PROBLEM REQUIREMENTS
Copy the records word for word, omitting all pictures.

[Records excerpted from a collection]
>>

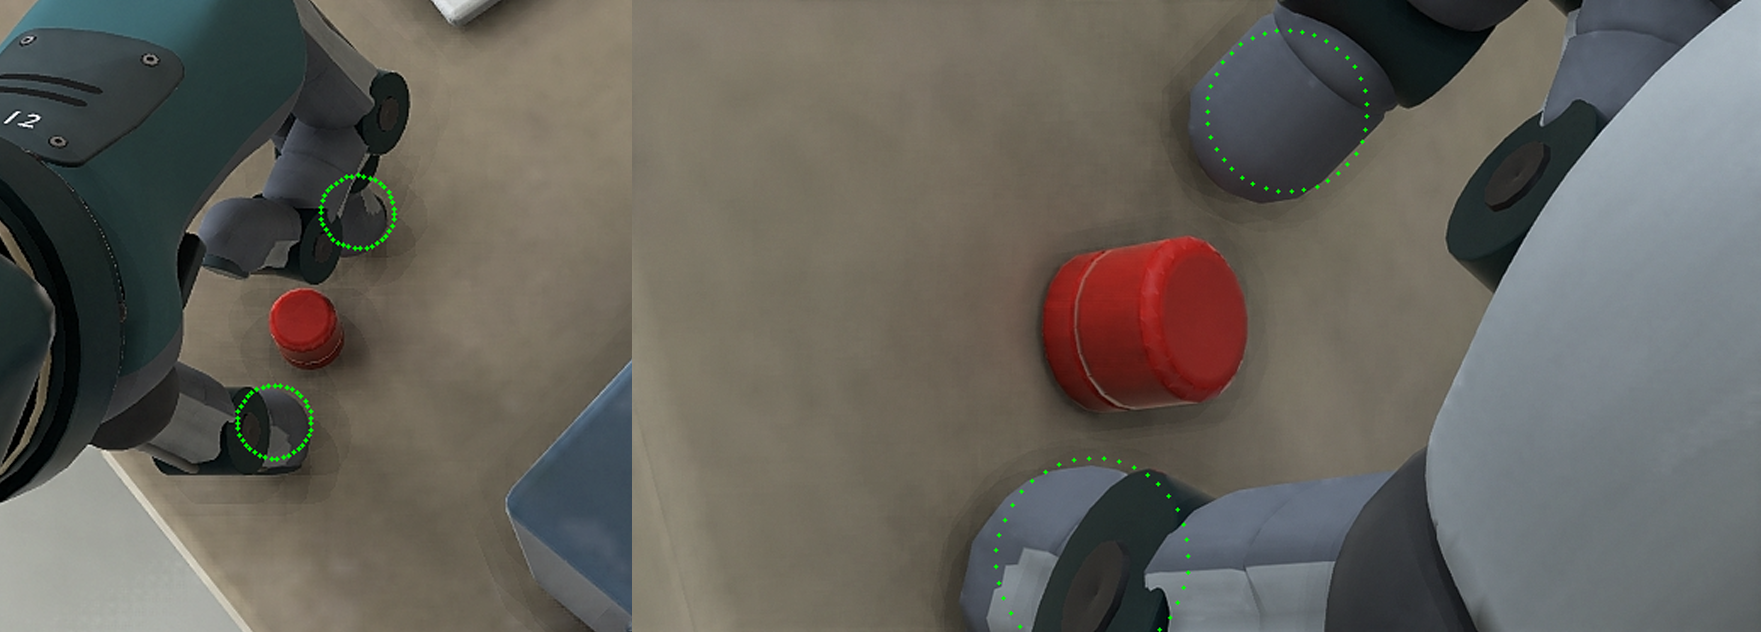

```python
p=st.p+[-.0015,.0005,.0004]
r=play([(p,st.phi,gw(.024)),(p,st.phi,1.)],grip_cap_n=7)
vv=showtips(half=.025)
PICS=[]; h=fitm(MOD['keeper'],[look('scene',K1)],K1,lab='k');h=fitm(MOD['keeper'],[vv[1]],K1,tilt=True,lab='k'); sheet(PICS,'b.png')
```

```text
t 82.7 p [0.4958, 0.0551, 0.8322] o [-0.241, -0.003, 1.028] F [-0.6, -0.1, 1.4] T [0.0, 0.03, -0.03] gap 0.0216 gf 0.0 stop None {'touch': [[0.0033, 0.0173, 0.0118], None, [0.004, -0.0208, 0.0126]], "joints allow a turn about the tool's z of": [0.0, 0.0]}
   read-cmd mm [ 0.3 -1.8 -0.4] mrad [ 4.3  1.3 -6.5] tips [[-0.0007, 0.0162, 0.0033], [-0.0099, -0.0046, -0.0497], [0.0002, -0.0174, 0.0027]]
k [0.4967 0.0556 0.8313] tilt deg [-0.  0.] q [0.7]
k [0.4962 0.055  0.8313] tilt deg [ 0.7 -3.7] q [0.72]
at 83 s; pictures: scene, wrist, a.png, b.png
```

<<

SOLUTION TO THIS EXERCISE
```python
p=st.p+[-.0015,.0005,.0004]
r=play([(p,st.phi,gw(.024)),(p,st.phi,1.)],grip_cap_n=7)
vv=showtips(half=.025)
PICS=[]; h=fitm(MOD['keeper'],[look('scene',K1)],K1,lab='k');h=fitm(MOD['keeper'],[vv[1]],K1,tilt=True,lab='k'); sheet(PICS,'b.png')
```

```text
t 82.7 p [0.4958, 0.0551, 0.8322] o [-0.241, -0.003, 1.028] F [-0.6, -0.1, 1.4] T [0.0, 0.03, -0.03] gap 0.0216 gf 0.0 stop None {'touch': [[0.0033, 0.0173, 0.0118], None, [0.004, -0.0208, 0.0126]], "joints allow a turn about the tool's z of": [0.0, 0.0]}
   read-cmd mm [ 0.3 -1.8 -0.4] mrad [ 4.3  1.3 -6.5] tips [[-0.0007, 0.0162, 0.0033], [-0.0099, -0.0046, -0.0497], [0.0002, -0.0174, 0.0027]]
k [0.4967 0.0556 0.8313] tilt deg [-0.  0.] q [0.7]
k [0.4962 0.055  0.8313] tilt deg [ 0.7 -3.7] q [0.72]
at 83 s; pictures: scene, wrist, a.png, b.png
```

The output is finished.